On January 10, the United States Court of Appeals for the Federal Circuit (“the Court”) handed down its decision (“the Decision”) in Finjan, Inc. (“Finjan”) v. Blue Coat Systems, Inc. (“Blue Coat”). At issue in the case was Blue Coat’s alleged infringement of four patents owned by Finjan that were directed to identification and protections against malware including U.S. Patent No. 6,154,844 (“the ’844 patent”).
At trial, a jury found that Blue Coat infringed these four patents and awarded Finjan approximately $39.5 million for Blue Coat’s infringement. Further, after a bench trial, the district court concluded that the ’844 patent is directed to patent-eligible subject matter under 35 U.S.C. § 101. Blue Coat appealed the holdings of infringement, subject matter-eligibility and damages.
In its Decision, the Court further expounded on the standards for statutory subject matter developed in its recent McRO, Affinity Labs, and Enfish decisions while signaling the significance of claim construction in statutory subject matter analysis.
The Court interpreted the ’844 patent as being directed to a method of providing computer security by scanning a downloadable and attaching the results of that scan to the downloadable itself in the form of a “security profile.” Claim 1 of the ’844 patent, which the district court found representative for § 101 purposes, read:
1. A method comprising: receiving by an inspector a Downloadable; generating by the inspector a first Downloadable security profile that identifies
suspicious code in the received Downloadable; and linking by the inspector the first Downloadable security profile to the Downloadable before a web server makes the Downloadable available to web clients.

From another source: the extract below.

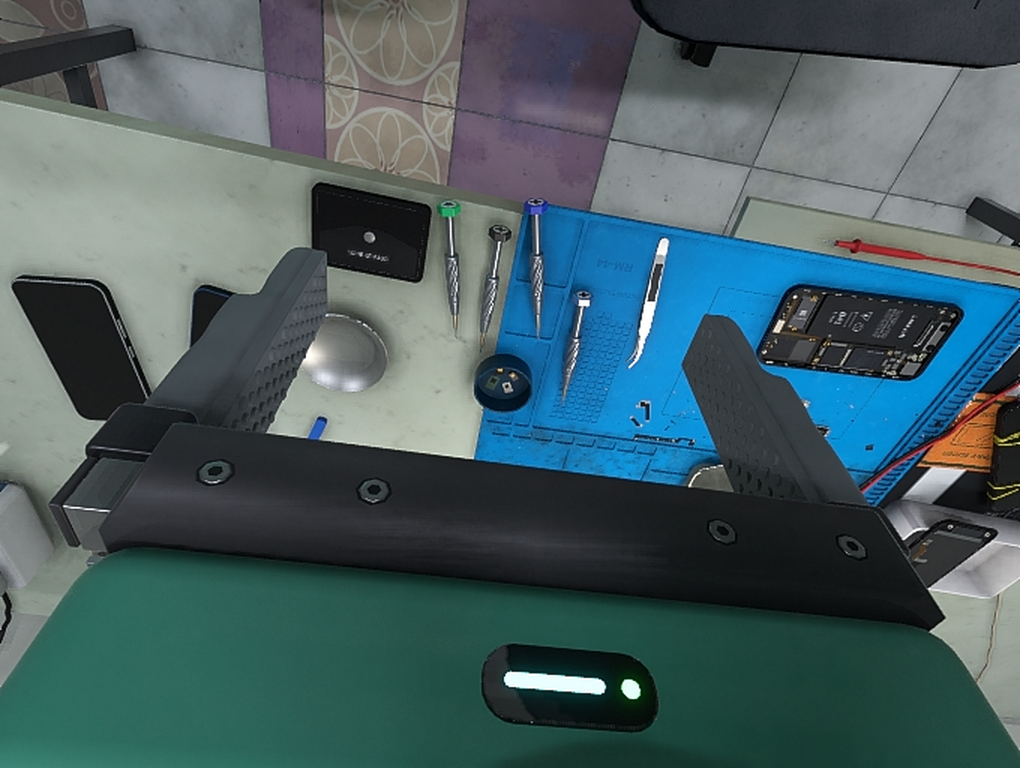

Claim 1, ‘844 Patent (Emphasis added).
At claim construction, the parties agreed that “Downloadable” should be construed to mean “an executable application program, which is downloaded from a source computer and run on the destination computer.” Additionally, the district court construed “Downloadable security profile that identifies suspicious code in the received Downloadable” to mean “a profile that identifies code in the received Downloadable that performs hostile or potentially hostile operations.”

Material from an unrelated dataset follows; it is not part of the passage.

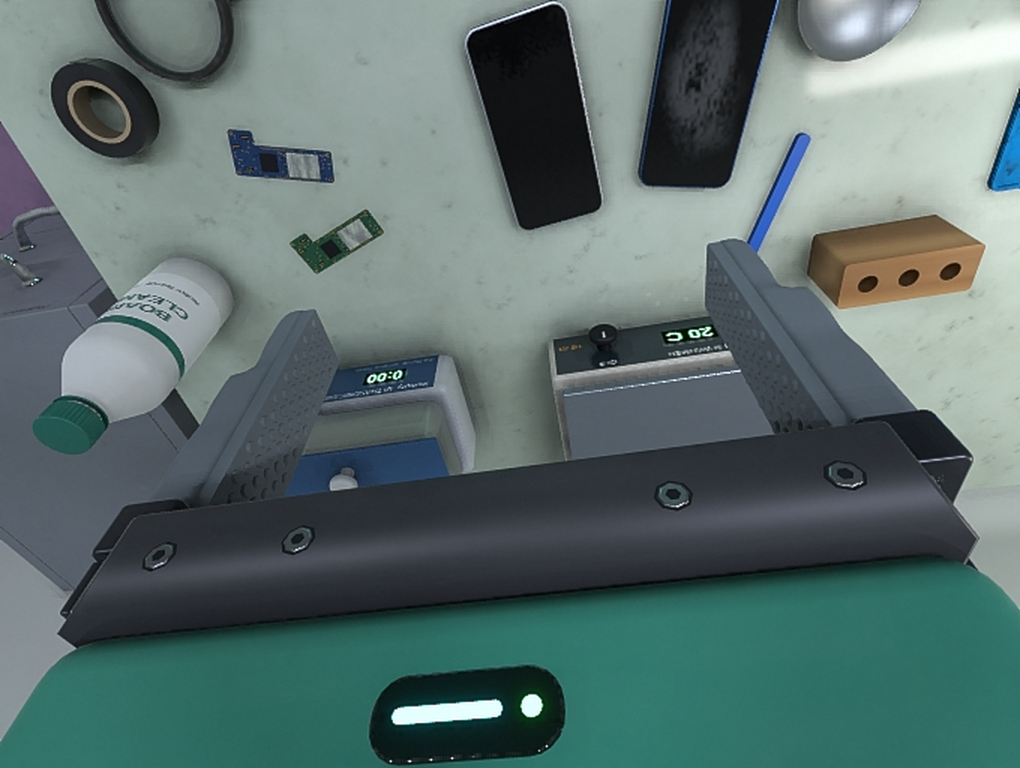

The Court noted that, previously, it had held in Intellectual Ventures I LLC v. Symantec Corp., 838 F.3d 1307, 1319 (Fed. Cir. 2016), that “[b]y itself, virus screening is well-known and constitutes an abstract idea.” However, in Finjan, the Court noted that, “Here, the claimed method does a good deal more.”
The Court then went on to emphasize the district court’s claim construction. Specifically, the Court noted that:
[The district court’s claim construction decision emphasizes that this “identif[y] suspicious code” limitation can only be satisfied if the security profile includes “details about the suspicious code in the received downloadable, such as . . . ‘all potentially hostile or suspicious code operations that may be attempted by the Downloadable.’” Finjan, Inc. v. Blue Coat Sys., Inc., No. 13-CV-03999-BLF, 2014 WL 5361976, at *9 (N.D. Cal. Oct. 20, 2014). Further, this “security profile” must include the information about potentially hostile operations produced by a “behavior-based” virus scan. This operation is distinguished from traditional, “code-matching” virus scans that are limited to recognizing the presence of previously-identified viruses, typically by comparing the code in a downloadable to a database of known suspicious code.

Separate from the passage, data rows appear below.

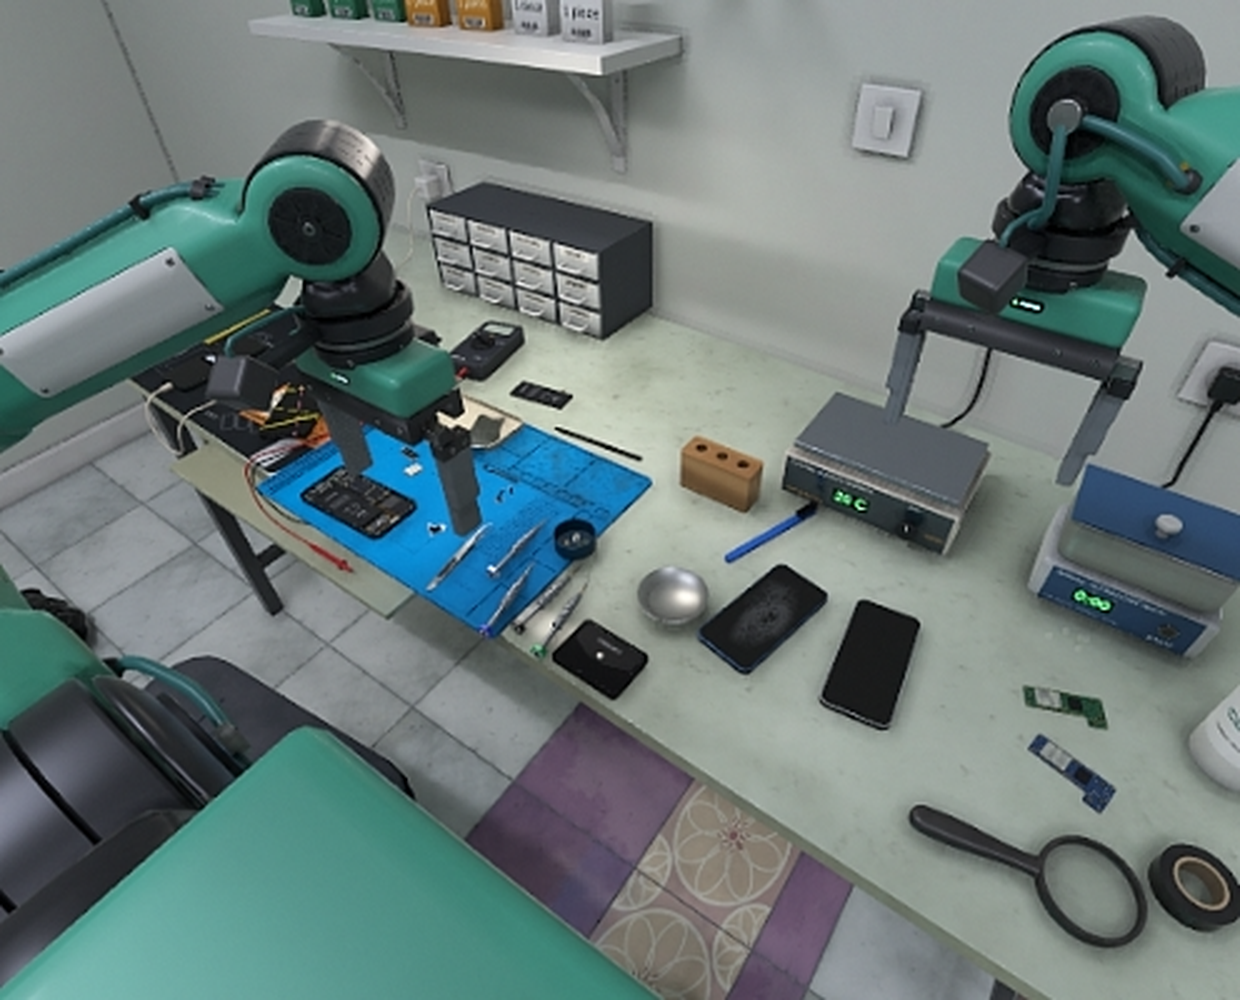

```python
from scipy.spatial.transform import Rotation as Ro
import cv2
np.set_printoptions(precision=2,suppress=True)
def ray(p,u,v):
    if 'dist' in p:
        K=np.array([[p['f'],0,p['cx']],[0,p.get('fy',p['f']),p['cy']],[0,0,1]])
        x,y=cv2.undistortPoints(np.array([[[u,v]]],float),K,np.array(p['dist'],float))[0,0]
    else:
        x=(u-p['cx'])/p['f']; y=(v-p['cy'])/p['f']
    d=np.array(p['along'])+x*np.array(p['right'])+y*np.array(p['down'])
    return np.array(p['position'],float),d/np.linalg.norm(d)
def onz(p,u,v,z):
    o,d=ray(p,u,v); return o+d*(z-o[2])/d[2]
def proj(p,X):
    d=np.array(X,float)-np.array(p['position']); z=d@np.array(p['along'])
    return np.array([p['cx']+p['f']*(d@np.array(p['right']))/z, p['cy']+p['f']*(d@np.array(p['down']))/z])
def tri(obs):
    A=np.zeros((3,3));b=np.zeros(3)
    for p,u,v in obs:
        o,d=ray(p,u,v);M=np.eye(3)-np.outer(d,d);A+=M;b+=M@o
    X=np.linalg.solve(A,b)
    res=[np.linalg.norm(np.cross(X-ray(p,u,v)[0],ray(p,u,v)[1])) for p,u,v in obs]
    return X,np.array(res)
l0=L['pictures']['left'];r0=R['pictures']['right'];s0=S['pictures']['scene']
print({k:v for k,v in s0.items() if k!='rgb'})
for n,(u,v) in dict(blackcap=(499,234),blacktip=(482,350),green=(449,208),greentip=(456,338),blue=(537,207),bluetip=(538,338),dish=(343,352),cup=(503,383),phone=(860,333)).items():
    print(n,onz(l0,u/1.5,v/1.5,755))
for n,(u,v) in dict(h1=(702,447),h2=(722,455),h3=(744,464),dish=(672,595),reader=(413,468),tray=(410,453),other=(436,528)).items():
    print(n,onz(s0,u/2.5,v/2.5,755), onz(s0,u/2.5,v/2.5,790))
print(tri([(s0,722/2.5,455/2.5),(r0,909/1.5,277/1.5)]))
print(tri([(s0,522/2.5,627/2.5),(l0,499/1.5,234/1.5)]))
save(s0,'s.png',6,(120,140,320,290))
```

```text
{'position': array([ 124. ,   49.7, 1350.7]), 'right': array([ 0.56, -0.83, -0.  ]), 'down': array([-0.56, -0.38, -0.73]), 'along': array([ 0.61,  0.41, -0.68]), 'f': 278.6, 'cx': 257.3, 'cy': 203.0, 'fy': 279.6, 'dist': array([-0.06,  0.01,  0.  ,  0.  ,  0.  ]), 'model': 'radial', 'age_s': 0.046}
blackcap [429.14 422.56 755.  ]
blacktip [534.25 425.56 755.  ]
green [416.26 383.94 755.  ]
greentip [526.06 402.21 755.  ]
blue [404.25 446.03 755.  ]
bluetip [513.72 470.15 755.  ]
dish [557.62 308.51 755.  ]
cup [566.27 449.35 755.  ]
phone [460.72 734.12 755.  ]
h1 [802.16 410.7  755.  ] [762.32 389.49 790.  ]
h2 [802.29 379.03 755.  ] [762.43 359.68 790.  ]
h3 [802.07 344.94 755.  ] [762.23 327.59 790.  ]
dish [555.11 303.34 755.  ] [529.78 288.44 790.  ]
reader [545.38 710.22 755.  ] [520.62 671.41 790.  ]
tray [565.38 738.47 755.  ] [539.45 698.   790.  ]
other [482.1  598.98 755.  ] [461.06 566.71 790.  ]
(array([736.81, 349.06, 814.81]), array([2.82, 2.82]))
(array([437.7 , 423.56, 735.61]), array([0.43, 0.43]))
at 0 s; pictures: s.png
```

Decision, p. 6, (Emphasis added).
As can be seen from the plain language of Claim 1, there is no recitation that the “identifies suspicious code” or the “security profile” necessarily require a “behavior-based” virus scan. It is only through the Court’s reliance on the claim construction that the “identifies suspicious code” or the “security profile” is imbued with the limitation of a “behavior-based” virus scan.
As noted above, it is the usage of this “behavior-based” virus scan that the Court views as satisfying the requirements of § 101:
“The question, then, is whether this behavior-based virus scan in the ’844 patent constitutes an improvement in computer functionality. We think it does.”
Decision, p. 6.
Such a reliance on the claim construction may put patent-holders in a Catch-22. A patent-holder may advocate for broad claim construction to avoid any potential preclusive effect with respect to present or future infringement actions. However, in light of Finjan, it appears that such broad claim constructions may run the risk of reaching subject matter which may not be statutory thereby placing validity of the claim at risk.
Suppose that Finjan had argued for a broader claim construction which included both the “behavior-based” virus scan and the “code-matching” virus scans which the Court held to be “traditional.” While Finjan may have avoided any preclusive effects for litigation against a subsequent infringer employing “code-matching” virus scans (i.e. they had not admitted that their claim was directed only to “behavior-based” virus scans), they may have simultaneously rendered their claim invalid by including subject matter which the Court ultimately deemed non-statutory.
In light of the Court’s reliance on the claim construction in its statutory subject matter analysis, it appears that rights-holders must make strategic decisions balancing limitation of the claims to a scope which provides strong arguments for statutory subject matter eligibility at the expense of the ability to cast a broad infringement net.